File System Based Tape Based Storage

  • Tape Cartridge pricing:
    • Current pricing based on Sample of market pricing as of 1Q2017
    • Future pricing based on pricing per GB based on the 3 years prior to 1Q2017 and assumes a linear model
  • Tape Capacity based on:
    • Current available capacity cartridges
    • Published roadmaps for capacity increases
    • No compression of the data is assumed in the model
  • No power down time is assumed in this model.
  • Hardware pricing
    • 50% industry published standard discount is assumed
    • Hardware pricing provided by 3 industry providers
      • Not all hardware pricing was supplied by LTO Consortium members.
    • Higher discounts of tape hardware only change the model by an average of $135,000 per solution.
      • This will only impact the smallest of the solutions and only in a positive manner giving tape an unfair advantage
      • Discounting above 65% is not a sustainable model for hardware suppliers that work in a discount sales model.
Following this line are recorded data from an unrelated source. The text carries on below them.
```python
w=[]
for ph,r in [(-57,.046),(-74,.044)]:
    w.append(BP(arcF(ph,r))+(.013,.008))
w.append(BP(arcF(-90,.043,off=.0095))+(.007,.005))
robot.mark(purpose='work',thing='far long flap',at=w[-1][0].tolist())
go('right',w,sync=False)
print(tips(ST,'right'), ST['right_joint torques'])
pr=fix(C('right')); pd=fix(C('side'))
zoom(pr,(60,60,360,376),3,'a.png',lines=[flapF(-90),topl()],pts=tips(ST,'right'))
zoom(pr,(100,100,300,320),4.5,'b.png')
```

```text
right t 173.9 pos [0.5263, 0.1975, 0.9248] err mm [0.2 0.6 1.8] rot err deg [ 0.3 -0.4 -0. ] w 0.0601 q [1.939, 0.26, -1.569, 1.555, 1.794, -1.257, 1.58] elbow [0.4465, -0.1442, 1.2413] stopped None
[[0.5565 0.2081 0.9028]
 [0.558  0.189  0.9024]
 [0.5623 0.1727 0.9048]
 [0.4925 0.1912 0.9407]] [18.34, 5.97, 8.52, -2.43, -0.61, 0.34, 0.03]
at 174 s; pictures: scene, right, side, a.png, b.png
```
  • Assumes the usage of Industry software that comes with published support
    • The pricing for software was provided by 2 industry leading vendors.
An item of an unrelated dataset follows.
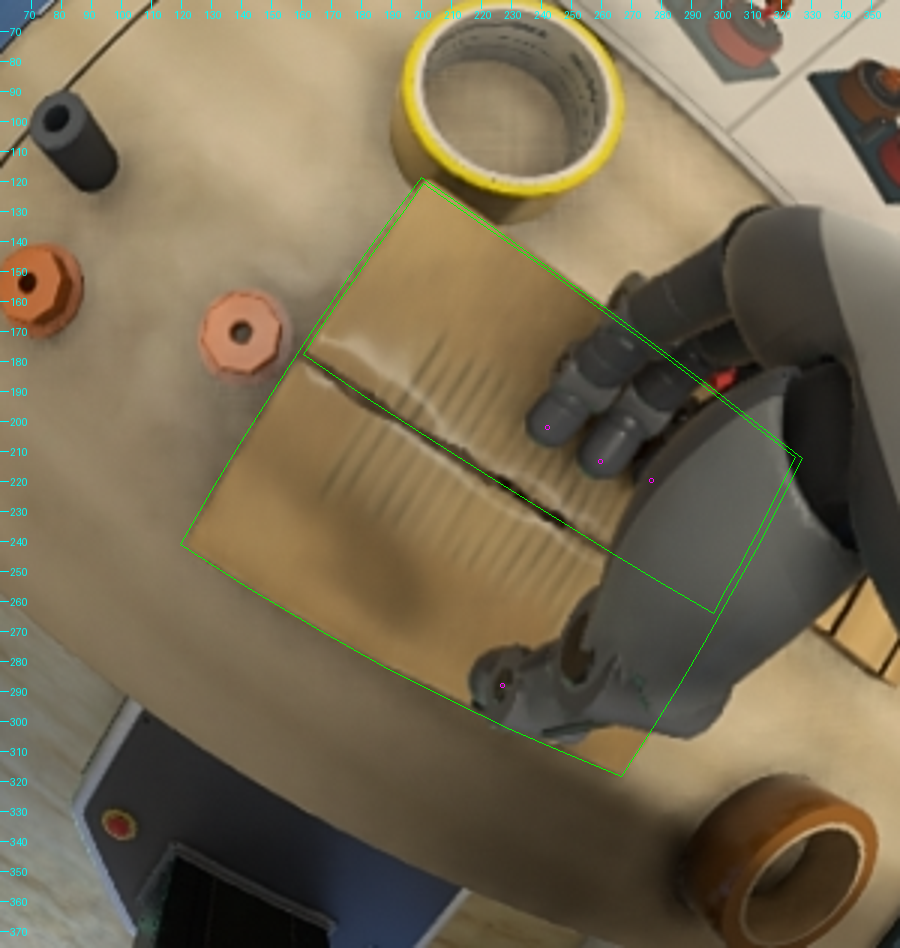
    • Standard industry discounts of 50% are assumed
    • The value of the software is significant, but not in the overall pricing that may result from higher discounts on software.
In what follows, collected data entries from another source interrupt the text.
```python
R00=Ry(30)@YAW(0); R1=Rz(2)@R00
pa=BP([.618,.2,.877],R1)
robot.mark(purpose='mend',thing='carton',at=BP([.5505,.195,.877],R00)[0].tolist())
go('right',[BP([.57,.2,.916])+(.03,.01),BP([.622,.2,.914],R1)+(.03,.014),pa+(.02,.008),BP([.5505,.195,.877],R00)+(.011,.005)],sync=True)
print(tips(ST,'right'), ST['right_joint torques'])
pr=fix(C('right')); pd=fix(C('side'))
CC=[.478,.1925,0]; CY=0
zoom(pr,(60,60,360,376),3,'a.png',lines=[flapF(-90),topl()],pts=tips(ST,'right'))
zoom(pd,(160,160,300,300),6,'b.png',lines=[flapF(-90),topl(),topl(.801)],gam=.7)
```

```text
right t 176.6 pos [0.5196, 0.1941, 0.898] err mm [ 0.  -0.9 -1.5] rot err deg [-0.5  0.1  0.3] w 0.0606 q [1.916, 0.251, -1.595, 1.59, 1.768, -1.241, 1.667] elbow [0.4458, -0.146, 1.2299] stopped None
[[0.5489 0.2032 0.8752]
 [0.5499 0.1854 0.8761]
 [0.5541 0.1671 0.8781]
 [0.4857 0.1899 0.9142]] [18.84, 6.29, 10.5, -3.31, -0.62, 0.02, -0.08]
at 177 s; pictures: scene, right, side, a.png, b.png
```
    • Floor Space consumption is accounted for based on the average floor space required to support the 2 most dense (in terms of capacity and tape drives) industry tape automation devices.

Energy Consumption

  • The TCO tool assumes that 95% of IT organizations are not directly charged for power consumption. This assumption is based on a sample of data from 25 mid-large sized IT organizations from August 2016 thru December 2017.
  • Although some organizations may be charge indirectly through charges for floor space, the calculations the TCO tool, help to determine the real costs of powering equipment and the impact benefit of those solutions.
  • Power is calculated using United States National average for energy consumption per KwH as of November 2016.
  • Energy cost is assumed to be flat over the 12 year maximum term of the tool
  • Energy cost is significant, however in those solutions including Energy consumption making prediction on energy pricing would most likely create a variance of less than 10% in comparative pricing.